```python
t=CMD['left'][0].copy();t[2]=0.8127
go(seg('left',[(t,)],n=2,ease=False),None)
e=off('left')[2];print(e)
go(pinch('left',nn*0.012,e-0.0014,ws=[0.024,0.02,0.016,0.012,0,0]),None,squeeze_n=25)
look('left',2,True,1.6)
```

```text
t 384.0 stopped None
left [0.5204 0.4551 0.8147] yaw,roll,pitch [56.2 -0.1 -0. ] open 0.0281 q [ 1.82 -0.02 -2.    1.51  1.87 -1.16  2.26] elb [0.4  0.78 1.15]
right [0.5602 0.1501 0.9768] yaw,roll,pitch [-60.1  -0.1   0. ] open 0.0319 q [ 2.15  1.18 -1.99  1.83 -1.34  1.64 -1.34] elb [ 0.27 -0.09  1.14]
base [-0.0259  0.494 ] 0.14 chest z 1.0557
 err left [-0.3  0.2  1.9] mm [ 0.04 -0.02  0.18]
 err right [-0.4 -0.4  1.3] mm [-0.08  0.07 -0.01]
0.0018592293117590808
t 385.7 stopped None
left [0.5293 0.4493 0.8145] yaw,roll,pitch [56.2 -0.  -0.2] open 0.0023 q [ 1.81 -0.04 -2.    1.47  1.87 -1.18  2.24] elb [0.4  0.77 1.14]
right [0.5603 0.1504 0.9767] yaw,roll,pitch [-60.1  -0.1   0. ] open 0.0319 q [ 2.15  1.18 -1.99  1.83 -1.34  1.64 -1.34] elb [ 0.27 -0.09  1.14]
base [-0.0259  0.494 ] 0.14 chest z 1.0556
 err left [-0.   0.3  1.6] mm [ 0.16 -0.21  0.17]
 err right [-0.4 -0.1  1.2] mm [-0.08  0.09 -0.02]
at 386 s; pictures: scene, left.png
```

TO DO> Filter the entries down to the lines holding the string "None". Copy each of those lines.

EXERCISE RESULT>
go(seg('left',[(t,)],n=2,ease=False),None)
go(pinch('left',nn*0.012,e-0.0014,ws=[0.024,0.02,0.016,0.012,0,0]),None,squeeze_n=25)
t 384.0 stopped None
t 385.7 stopped None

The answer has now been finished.